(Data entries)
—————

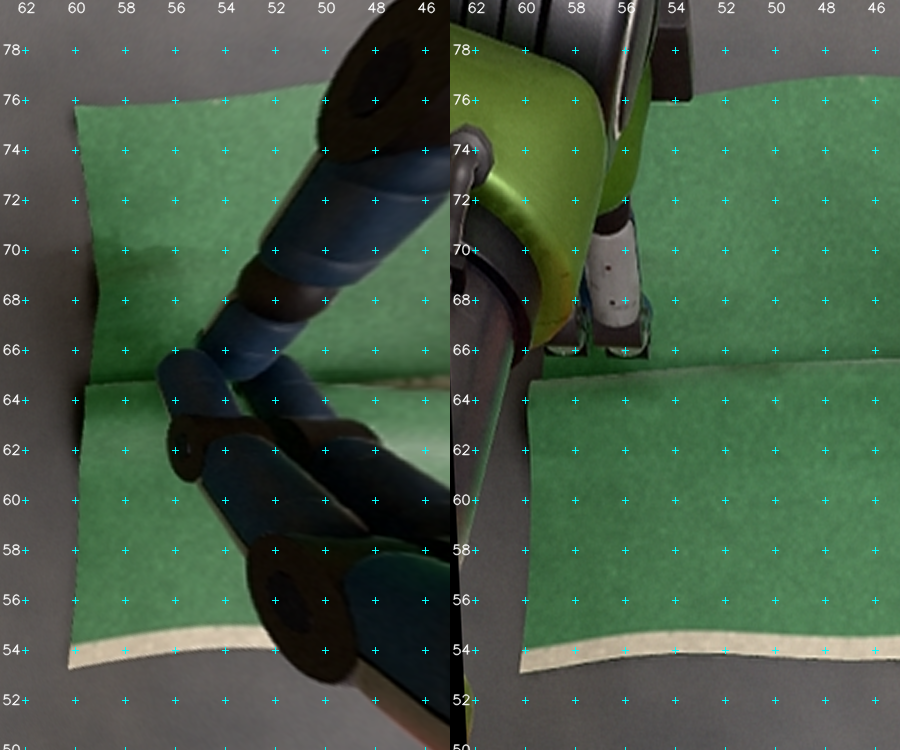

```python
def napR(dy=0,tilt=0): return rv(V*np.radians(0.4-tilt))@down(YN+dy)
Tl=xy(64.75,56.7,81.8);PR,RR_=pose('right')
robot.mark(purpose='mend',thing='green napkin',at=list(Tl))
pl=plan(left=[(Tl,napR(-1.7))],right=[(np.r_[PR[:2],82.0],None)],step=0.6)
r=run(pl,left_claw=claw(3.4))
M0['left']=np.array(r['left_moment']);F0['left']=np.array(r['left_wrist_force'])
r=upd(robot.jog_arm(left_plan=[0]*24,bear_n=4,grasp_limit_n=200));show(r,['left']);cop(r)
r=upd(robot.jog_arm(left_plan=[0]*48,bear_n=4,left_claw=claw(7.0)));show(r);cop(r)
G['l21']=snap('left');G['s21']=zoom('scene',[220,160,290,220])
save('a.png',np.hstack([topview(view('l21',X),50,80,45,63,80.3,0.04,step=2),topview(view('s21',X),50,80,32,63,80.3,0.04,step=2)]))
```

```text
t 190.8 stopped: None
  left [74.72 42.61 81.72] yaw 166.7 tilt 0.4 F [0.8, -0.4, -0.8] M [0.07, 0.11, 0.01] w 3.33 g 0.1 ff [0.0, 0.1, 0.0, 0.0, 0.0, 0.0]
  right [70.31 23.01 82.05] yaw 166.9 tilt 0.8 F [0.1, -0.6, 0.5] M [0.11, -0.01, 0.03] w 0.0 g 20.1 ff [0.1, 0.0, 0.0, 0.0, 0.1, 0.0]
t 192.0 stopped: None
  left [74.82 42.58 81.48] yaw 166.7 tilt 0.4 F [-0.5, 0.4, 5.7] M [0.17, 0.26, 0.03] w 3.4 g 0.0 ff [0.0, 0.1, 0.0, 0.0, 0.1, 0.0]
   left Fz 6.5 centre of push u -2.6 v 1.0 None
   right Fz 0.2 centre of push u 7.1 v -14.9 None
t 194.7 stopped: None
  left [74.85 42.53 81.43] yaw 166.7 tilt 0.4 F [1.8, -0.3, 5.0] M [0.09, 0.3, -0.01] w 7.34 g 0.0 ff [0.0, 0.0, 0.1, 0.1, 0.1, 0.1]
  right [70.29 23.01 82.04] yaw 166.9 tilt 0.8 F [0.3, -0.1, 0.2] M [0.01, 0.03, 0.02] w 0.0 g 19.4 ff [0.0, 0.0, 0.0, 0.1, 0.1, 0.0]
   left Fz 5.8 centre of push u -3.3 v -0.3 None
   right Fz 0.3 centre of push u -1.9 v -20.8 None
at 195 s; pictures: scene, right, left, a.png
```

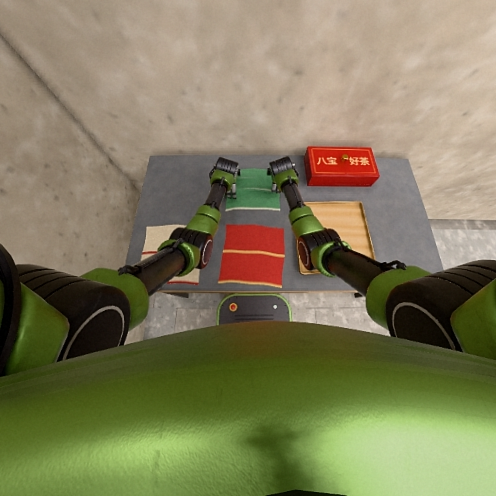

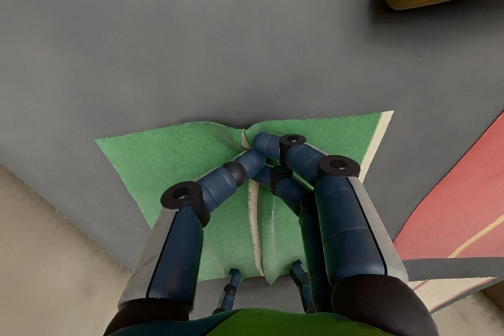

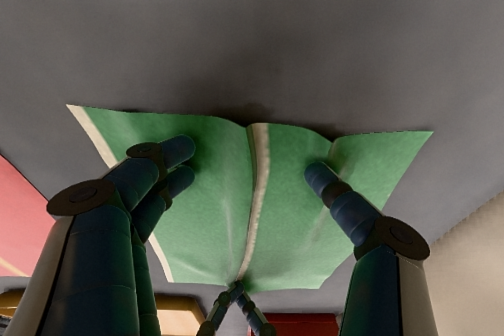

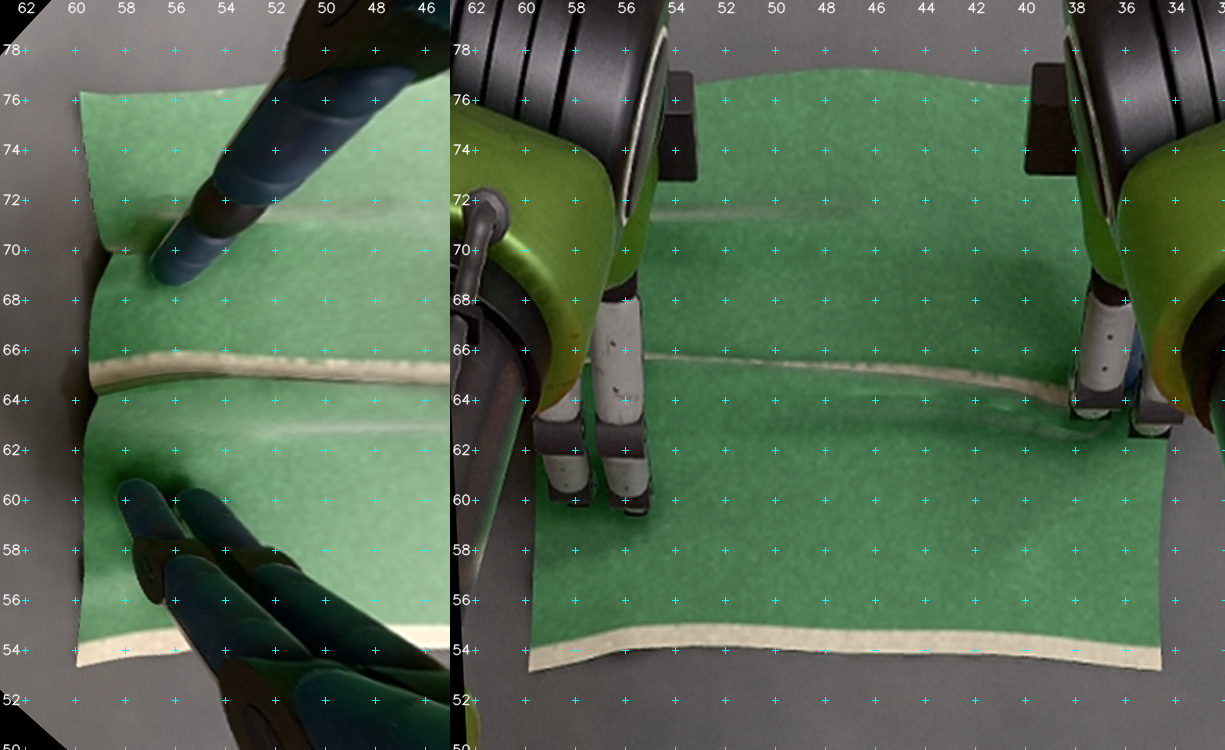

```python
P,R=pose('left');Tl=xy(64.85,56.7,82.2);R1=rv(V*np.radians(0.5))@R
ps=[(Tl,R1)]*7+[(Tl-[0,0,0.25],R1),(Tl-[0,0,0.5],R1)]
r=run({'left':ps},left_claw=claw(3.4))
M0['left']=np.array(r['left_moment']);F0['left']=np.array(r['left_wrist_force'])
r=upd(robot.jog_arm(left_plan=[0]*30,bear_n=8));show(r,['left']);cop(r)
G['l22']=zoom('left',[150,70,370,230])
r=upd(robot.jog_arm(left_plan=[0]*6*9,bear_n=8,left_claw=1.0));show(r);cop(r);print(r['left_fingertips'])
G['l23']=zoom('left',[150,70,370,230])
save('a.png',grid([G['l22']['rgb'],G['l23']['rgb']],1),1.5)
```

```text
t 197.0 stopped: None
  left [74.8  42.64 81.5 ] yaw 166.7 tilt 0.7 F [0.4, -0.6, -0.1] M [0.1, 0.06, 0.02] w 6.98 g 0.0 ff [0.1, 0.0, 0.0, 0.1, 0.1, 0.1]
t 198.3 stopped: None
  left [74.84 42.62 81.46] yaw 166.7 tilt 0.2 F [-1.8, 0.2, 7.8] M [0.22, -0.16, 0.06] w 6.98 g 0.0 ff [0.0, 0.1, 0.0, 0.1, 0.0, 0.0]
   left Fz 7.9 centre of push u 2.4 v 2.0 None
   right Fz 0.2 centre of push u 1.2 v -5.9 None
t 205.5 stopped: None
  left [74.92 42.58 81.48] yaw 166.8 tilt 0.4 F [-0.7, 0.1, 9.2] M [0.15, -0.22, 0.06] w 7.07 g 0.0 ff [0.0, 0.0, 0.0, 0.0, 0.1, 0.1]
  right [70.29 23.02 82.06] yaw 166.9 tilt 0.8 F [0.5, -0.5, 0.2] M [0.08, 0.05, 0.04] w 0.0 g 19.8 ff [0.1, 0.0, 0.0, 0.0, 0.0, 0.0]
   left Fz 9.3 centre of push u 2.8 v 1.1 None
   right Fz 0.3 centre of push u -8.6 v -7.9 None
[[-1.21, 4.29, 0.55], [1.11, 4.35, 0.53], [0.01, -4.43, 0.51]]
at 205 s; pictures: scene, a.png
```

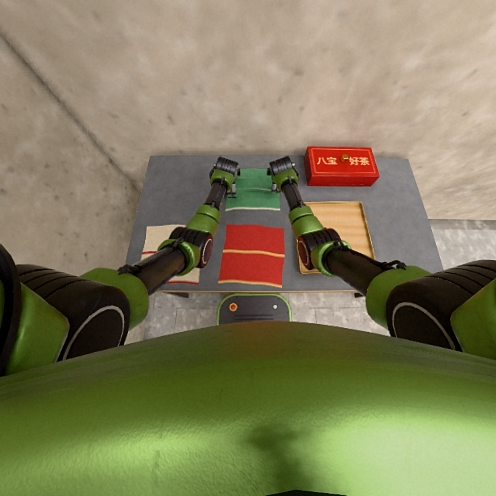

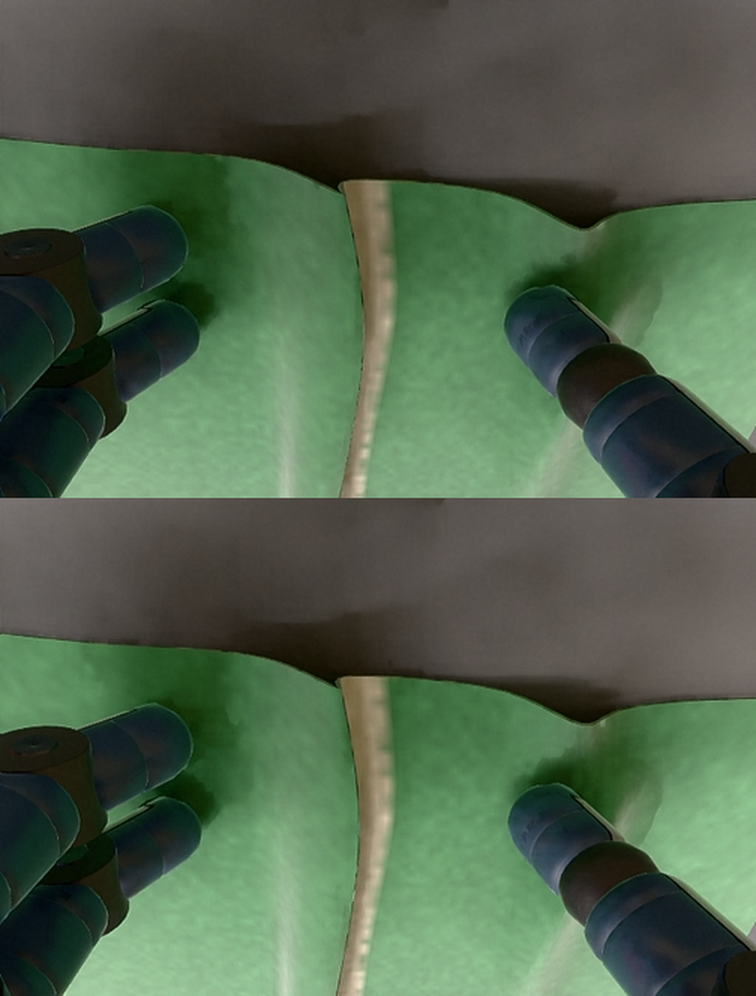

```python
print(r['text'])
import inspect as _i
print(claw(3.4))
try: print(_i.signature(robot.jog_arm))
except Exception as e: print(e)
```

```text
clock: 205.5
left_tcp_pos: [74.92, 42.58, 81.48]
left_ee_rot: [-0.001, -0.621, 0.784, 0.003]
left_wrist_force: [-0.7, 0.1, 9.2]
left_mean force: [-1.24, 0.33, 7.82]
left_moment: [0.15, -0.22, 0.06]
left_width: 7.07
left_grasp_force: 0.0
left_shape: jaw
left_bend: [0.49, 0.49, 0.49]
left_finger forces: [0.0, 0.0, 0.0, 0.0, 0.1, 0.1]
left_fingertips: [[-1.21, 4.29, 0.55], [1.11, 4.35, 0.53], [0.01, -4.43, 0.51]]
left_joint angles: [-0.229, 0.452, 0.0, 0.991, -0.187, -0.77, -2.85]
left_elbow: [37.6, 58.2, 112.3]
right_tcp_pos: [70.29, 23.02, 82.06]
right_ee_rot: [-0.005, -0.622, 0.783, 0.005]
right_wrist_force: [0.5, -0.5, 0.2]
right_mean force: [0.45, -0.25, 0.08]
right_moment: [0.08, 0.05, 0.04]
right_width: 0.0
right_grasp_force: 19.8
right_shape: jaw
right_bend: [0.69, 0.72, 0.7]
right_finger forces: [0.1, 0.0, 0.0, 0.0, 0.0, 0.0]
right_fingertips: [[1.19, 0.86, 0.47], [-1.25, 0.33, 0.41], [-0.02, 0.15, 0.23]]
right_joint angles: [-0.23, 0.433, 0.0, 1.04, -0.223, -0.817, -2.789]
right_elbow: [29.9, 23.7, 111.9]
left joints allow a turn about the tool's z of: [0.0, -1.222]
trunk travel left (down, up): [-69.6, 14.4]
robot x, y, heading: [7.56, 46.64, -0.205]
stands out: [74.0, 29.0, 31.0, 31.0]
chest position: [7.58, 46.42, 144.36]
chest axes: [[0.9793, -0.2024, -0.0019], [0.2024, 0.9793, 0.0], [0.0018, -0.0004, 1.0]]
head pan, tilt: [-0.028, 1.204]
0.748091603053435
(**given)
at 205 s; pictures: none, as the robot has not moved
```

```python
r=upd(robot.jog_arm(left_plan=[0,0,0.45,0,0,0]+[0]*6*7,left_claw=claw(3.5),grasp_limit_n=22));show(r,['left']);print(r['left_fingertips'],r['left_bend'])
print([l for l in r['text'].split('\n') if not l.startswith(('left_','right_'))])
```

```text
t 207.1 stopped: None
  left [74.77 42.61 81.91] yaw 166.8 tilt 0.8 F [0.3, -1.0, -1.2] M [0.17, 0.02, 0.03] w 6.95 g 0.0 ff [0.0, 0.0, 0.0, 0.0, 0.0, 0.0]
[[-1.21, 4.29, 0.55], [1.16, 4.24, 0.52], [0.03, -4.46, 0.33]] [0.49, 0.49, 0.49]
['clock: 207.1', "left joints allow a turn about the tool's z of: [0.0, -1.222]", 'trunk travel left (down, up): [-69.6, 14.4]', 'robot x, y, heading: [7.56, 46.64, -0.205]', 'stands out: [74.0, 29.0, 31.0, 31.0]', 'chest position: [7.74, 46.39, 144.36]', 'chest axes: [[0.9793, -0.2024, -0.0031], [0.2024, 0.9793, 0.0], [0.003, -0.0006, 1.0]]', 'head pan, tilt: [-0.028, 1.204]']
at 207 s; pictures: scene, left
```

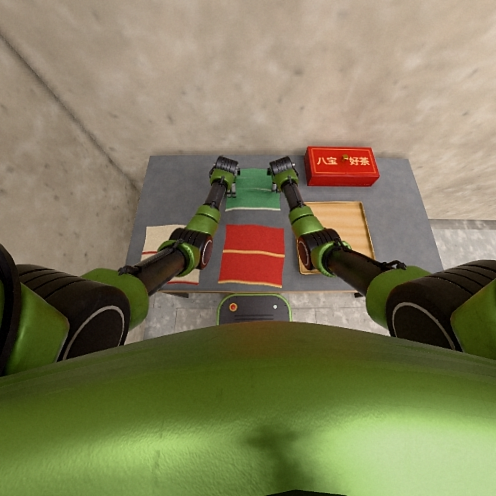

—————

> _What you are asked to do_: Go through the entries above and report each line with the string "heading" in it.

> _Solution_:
robot x, y, heading: [7.56, 46.64, -0.205]
['clock: 207.1', "left joints allow a turn about the tool's z of: [0.0, -1.222]", 'trunk travel left (down, up): [-69.6, 14.4]', 'robot x, y, heading: [7.56, 46.64, -0.205]', 'stands out: [74.0, 29.0, 31.0, 31.0]', 'chest position: [7.74, 46.39, 144.36]', 'chest axes: [[0.9793, -0.2024, -0.0031], [0.2024, 0.9793, 0.0], [0.003, -0.0006, 1.0]]', 'head pan, tilt: [-0.028, 1.204]']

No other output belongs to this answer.